The area’s rowhouses have tiny backyards, and only a few homeowners have front yards, so most instead plant flowers in pots and window boxes.

The contest was the brainchild of Dorene Martin, a member of the FCA activities committee. Now in its ninth year, the contest had over 50 entrants between May 1 and July 1 in the small, medium, and large garden categories, as well as a window box category.

Martin visits and photographs each entry with fellow activities committee member Miriam Galster in early July. The women, who have experience judging gardens for the Pennsylvania Horticultural Society, look for “symmetry and variety,” Martin said.

They confer with the rest of the activities committee to determine who earned a prize in each category. Winners are announced at the FCA summer social and receive gift cards to Lowe’s.

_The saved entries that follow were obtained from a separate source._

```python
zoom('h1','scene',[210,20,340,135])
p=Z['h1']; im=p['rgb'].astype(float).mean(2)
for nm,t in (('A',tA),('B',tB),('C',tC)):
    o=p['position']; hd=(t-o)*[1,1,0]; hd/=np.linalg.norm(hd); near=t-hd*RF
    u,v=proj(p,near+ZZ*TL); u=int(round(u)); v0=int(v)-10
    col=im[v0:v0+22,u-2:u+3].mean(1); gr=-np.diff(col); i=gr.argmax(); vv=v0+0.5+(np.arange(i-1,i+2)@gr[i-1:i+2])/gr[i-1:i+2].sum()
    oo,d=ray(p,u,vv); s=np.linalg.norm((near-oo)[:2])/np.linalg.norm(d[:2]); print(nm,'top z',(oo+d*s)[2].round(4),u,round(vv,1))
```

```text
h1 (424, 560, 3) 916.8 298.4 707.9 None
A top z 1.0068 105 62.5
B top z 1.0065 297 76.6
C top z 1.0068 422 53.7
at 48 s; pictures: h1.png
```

A block away from Storck’s home, Maryanne and Mark Phillips’ garden came in second in the same category. A curved-back, black bench in front of their gray stucco home sits beneath two window boxes, overflowing with white and yellow petunias and pink miniature hibiscus. The bench is flanked by an evergreen in a white pot, a red rose bush in a black planter, and another evergreen in a tall urn.

The Phillipses have owned their two story, 14-foot-wide home for two years, and entered the contest for the first time this year.

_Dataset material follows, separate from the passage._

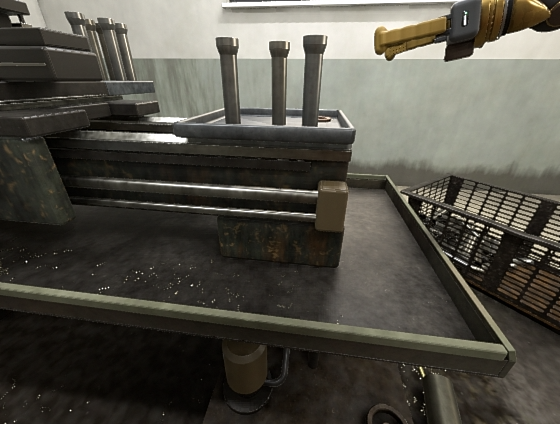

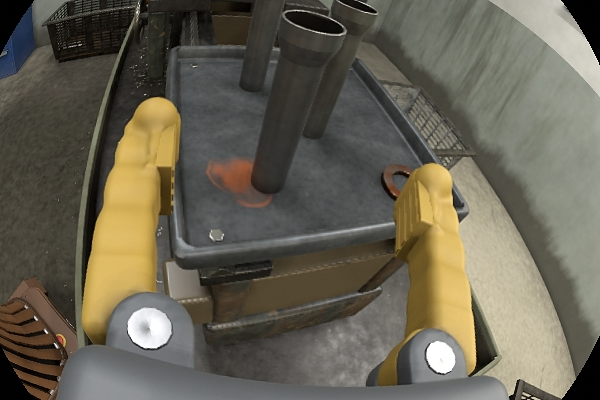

Mary Ann Makary and Chad Moss won first place in the medium-sized garden category. Their three-story house, built in the early 20th century, has a porch and a 10-by-10-foot in-ground planting bed in front.

When Makary and Moss purchased their home a decade ago, the garden bed was just dirt and a few sad evergreens, she said. Now it is resplendent with trumpet lilies, a Japanese maple, pink wingpod purslane, creeping jenny, purple petunias, and maroon and green-striped coleus. Planters filled with coral-colored hibiscus line the steps to the porch, which is decorated with blossom-filled planters and hanging baskets.

A few streets away, Joan Kimball and Bob Wiemken have a sprawling front garden across two brick rowhouses, which won first prize in the Flowering Fronts large garden category.

Kimball owns one of the houses and co-owns the other with Wiemken. They have been tending the gardens for six years and entered the contest for the first time this year.

They have filled more than a dozen artfully arranged pots with hibiscus, canna lilies, tall junipers, pink hydrangeas, variegated coleus, a Rose of Sharon, white flowering hostas, and more.

After the flowers fade, contest winners and their neighbors will nestle pumpkins and gourds around their pots for Halloween and deck evergreens with lights and Christmas balls in December. Fairmount’s fronts will remain colorful for months to come.